Mas sabia também que, na situação em que estava,
não haveria ajuda que o salvasse.
Ninguém podia
julgá-lo. Afinal, Demétrio estava há um mês
separado do seu amor por dezenas de quilômetros. Como poderia
pensar em estudos? O único lugar para onde ele conseguia olhar
era para o céu. Imaginando quanto tempo demoraria para que ele
visse mais uma vez a corujinha negra dela. Para que lesse mais uma
vez sua letra e sentisse mais uma vez o seu perfume.
Era aquele
desejo que o mantinha acordado no meio daquela biblioteca chata. Que
o impedia de fugir para o campo de quadribol e tentar acertar uns
balaços num francês imaginário. Era bom que
aquelas pessoas estivessem tratando bem a sua princesinha, se
não...
- Vamos logo, Demétrio.
Ele se assustou
mais uma vez. Isso estava se tornando constante em sua vida.
- O
quê?
- Para a aula – lembrou Arthur, olhando preocupado
para o amigo.
Demétrio levantou-se, contra a vontade, mas
sem antes lançar um olhar feio para o amigo. Gostaria muito
que Arthur parasse de lhe lançar aqueles olhares preocupados o
tempo todo. Já estava acostumado que Molly fizesse isso, e às
vezes Violet também, mas Arthur não poderia estar tão
preocupado assim com o interesse de Demétrio nos estudos. Não,
pois ele mesmo só estava andando na linha por causa de Molly.

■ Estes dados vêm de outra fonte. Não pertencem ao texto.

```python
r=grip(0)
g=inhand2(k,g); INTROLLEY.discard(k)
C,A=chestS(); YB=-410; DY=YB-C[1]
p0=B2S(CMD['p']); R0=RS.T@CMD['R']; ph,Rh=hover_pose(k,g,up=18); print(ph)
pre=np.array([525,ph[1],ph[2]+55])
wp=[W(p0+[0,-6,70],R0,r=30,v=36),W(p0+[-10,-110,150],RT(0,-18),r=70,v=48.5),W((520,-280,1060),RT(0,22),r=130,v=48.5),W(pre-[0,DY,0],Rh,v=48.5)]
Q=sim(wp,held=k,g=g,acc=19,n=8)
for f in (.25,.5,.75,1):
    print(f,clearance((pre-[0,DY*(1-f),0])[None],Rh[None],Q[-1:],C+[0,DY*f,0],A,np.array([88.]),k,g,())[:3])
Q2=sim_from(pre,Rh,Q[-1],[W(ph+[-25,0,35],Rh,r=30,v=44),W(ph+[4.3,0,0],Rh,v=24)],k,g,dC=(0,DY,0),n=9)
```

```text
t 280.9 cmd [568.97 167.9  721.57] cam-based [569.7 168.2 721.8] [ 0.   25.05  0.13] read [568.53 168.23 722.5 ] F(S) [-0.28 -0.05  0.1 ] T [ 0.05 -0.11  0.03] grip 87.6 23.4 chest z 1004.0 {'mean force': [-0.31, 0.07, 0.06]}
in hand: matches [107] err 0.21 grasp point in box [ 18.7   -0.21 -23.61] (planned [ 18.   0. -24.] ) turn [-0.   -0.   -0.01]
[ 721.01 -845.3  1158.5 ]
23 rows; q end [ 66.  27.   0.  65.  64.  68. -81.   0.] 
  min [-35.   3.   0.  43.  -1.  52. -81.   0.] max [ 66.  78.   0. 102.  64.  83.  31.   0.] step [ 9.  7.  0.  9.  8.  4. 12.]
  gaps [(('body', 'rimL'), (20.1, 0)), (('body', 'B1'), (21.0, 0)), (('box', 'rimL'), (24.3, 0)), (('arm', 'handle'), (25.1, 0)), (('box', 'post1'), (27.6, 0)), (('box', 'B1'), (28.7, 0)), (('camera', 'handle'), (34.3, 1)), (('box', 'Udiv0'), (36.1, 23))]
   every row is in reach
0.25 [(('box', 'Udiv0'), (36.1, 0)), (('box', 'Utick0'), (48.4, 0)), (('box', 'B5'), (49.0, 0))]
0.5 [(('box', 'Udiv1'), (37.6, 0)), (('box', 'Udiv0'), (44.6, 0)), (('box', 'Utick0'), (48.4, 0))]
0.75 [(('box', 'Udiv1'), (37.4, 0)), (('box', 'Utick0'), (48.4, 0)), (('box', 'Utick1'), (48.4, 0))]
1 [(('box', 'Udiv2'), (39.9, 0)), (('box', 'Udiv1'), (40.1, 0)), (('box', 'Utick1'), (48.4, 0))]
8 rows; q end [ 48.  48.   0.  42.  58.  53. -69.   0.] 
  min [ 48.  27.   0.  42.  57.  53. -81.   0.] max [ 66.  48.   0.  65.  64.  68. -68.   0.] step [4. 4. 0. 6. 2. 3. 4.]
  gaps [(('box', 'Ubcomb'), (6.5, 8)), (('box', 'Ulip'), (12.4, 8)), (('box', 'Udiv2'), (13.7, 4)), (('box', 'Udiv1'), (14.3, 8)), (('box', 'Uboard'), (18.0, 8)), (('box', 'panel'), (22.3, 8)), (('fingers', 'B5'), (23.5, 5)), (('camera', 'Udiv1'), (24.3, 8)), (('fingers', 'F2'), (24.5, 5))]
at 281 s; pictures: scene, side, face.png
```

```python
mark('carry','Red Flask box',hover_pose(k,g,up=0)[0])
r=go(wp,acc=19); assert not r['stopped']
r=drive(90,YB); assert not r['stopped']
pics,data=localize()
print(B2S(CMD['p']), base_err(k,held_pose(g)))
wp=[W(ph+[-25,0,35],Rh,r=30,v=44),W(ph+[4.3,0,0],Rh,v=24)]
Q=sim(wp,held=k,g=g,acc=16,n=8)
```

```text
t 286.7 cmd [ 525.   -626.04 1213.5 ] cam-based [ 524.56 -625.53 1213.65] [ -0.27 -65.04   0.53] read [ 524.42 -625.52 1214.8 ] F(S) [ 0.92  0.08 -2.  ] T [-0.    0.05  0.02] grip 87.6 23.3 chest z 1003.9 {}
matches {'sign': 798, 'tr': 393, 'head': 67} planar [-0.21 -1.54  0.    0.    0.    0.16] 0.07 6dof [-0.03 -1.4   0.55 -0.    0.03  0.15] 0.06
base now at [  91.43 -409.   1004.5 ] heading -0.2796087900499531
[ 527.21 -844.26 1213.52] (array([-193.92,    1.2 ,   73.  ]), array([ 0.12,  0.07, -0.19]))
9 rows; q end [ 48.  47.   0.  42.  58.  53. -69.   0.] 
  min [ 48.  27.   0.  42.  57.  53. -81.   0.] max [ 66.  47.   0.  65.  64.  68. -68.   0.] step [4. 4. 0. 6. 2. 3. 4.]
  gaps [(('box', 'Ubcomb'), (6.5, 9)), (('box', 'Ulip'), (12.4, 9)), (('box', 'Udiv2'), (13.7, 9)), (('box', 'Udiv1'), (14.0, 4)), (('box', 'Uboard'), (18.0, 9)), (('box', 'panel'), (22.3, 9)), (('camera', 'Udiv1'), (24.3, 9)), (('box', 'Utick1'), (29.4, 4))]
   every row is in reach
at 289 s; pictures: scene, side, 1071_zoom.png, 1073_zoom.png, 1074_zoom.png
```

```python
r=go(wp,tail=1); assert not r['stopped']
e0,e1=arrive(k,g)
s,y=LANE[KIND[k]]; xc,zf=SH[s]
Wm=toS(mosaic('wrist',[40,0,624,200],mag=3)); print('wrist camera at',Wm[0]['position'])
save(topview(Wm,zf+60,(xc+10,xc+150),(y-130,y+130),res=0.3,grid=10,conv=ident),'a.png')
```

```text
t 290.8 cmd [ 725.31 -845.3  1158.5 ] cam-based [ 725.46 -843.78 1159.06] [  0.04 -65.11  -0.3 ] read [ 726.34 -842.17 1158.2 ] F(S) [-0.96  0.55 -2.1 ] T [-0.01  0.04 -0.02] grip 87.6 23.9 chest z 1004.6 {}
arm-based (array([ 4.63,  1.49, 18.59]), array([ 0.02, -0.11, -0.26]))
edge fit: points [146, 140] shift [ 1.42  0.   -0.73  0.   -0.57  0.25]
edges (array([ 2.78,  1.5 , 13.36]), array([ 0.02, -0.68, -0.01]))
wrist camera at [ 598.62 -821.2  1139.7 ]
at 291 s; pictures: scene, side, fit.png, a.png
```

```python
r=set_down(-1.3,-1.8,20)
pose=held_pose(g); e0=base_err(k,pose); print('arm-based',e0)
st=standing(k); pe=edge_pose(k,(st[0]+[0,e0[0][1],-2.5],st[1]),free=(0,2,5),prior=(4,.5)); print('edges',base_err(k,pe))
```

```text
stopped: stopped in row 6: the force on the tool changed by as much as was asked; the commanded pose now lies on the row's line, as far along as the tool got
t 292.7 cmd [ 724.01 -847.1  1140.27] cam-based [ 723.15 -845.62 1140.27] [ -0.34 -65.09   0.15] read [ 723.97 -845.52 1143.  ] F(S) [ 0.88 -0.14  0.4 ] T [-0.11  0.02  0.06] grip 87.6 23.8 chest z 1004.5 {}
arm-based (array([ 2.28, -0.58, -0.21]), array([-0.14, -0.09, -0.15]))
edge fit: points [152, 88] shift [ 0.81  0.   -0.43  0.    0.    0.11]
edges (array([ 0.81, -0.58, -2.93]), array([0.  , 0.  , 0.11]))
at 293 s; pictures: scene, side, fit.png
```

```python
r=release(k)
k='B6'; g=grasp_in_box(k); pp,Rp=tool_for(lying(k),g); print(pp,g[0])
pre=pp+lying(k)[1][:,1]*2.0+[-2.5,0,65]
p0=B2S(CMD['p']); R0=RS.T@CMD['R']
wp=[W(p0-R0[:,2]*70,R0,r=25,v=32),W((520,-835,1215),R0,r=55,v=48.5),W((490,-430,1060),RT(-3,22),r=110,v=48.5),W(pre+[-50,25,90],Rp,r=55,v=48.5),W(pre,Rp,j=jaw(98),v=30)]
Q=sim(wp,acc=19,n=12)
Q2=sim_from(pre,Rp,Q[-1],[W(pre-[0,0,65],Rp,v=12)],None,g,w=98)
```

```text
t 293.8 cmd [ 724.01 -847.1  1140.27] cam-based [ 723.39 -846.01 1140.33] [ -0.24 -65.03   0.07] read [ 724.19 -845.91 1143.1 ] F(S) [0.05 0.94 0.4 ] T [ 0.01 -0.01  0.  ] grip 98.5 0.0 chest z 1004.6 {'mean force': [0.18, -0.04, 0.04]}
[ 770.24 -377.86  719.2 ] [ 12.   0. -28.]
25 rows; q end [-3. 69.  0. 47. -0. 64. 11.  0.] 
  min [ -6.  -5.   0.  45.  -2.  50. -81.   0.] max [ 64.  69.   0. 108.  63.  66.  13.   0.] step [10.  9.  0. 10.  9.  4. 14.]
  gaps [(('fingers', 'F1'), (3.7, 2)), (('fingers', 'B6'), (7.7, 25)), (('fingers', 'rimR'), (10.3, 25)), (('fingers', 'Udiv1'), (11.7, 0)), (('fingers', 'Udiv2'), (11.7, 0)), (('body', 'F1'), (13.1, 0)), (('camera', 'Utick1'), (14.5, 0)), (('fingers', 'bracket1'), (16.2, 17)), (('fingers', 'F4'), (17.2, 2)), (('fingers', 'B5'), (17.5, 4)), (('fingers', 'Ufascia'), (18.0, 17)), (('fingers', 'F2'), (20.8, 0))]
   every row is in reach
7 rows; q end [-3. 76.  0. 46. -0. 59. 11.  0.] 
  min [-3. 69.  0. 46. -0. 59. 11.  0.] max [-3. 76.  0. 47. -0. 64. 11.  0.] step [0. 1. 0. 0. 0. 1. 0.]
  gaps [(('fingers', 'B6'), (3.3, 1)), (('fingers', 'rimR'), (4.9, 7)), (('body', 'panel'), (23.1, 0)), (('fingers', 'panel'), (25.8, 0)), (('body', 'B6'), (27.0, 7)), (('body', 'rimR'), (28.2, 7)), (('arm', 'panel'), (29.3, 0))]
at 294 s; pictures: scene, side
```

E Demétrio detestava gente que mudava seu jeito de ser com os
amigos por causa da namorada.
- É bom que aquela maluca
não me irrite hoje – comentou, dirigindo-se para fora da
biblioteca. – Meu humor não está dos melhores.
Molly
e Violet se entreolharam. A maluca de quem ele falava era Georgina
Taunay, professora substituta de feitiços, com quem eles
vinham tendo aula desde o começo do ano, quando o professor
Flitwick se afastara por estar doente.
"Violet gostava do
Flitwick" foi o último pensamento dele antes de entrar
na aula de Taunay e começar a encher sua mente de quadribol,
numa tentativa desesperada de se
distrair.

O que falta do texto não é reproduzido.